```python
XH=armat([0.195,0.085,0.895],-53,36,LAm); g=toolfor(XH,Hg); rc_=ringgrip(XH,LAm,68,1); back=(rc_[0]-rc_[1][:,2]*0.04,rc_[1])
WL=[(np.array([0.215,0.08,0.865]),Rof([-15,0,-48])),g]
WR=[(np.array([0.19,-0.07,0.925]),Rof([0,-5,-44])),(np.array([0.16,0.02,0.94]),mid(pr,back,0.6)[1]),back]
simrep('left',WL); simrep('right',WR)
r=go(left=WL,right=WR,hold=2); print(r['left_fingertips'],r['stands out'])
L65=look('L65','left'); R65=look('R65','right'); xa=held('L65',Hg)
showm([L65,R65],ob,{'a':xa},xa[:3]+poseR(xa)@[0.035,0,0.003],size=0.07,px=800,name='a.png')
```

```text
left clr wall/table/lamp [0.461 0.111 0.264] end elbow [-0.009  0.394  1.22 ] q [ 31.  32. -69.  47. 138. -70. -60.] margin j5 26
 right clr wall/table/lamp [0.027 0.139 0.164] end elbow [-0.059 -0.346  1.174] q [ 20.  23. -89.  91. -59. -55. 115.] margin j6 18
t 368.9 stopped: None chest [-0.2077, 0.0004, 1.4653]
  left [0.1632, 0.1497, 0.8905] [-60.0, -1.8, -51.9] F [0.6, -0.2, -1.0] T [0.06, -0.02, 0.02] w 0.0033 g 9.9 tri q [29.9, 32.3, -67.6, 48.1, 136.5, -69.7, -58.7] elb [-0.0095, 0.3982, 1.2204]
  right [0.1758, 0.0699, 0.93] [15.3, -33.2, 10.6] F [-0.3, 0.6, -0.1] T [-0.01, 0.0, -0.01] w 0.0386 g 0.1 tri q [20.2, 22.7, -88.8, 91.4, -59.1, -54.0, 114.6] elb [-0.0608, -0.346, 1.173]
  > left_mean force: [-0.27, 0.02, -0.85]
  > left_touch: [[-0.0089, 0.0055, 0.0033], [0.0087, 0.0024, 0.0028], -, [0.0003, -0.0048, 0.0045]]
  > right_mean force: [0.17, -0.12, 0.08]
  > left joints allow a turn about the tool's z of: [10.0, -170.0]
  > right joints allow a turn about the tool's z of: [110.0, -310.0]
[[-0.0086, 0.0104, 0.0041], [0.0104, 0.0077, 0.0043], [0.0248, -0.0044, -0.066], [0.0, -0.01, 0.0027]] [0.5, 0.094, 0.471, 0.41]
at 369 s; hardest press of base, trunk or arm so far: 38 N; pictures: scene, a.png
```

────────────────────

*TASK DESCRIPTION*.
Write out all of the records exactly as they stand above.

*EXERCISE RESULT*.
```python
XH=armat([0.195,0.085,0.895],-53,36,LAm); g=toolfor(XH,Hg); rc_=ringgrip(XH,LAm,68,1); back=(rc_[0]-rc_[1][:,2]*0.04,rc_[1])
WL=[(np.array([0.215,0.08,0.865]),Rof([-15,0,-48])),g]
WR=[(np.array([0.19,-0.07,0.925]),Rof([0,-5,-44])),(np.array([0.16,0.02,0.94]),mid(pr,back,0.6)[1]),back]
simrep('left',WL); simrep('right',WR)
r=go(left=WL,right=WR,hold=2); print(r['left_fingertips'],r['stands out'])
L65=look('L65','left'); R65=look('R65','right'); xa=held('L65',Hg)
showm([L65,R65],ob,{'a':xa},xa[:3]+poseR(xa)@[0.035,0,0.003],size=0.07,px=800,name='a.png')
```

```text
left clr wall/table/lamp [0.461 0.111 0.264] end elbow [-0.009  0.394  1.22 ] q [ 31.  32. -69.  47. 138. -70. -60.] margin j5 26
 right clr wall/table/lamp [0.027 0.139 0.164] end elbow [-0.059 -0.346  1.174] q [ 20.  23. -89.  91. -59. -55. 115.] margin j6 18
t 368.9 stopped: None chest [-0.2077, 0.0004, 1.4653]
  left [0.1632, 0.1497, 0.8905] [-60.0, -1.8, -51.9] F [0.6, -0.2, -1.0] T [0.06, -0.02, 0.02] w 0.0033 g 9.9 tri q [29.9, 32.3, -67.6, 48.1, 136.5, -69.7, -58.7] elb [-0.0095, 0.3982, 1.2204]
  right [0.1758, 0.0699, 0.93] [15.3, -33.2, 10.6] F [-0.3, 0.6, -0.1] T [-0.01, 0.0, -0.01] w 0.0386 g 0.1 tri q [20.2, 22.7, -88.8, 91.4, -59.1, -54.0, 114.6] elb [-0.0608, -0.346, 1.173]
  > left_mean force: [-0.27, 0.02, -0.85]
  > left_touch: [[-0.0089, 0.0055, 0.0033], [0.0087, 0.0024, 0.0028], -, [0.0003, -0.0048, 0.0045]]
  > right_mean force: [0.17, -0.12, 0.08]
  > left joints allow a turn about the tool's z of: [10.0, -170.0]
  > right joints allow a turn about the tool's z of: [110.0, -310.0]
[[-0.0086, 0.0104, 0.0041], [0.0104, 0.0077, 0.0043], [0.0248, -0.0044, -0.066], [0.0, -0.01, 0.0027]] [0.5, 0.094, 0.471, 0.41]
at 369 s; hardest press of base, trunk or arm so far: 38 N; pictures: scene, a.png
```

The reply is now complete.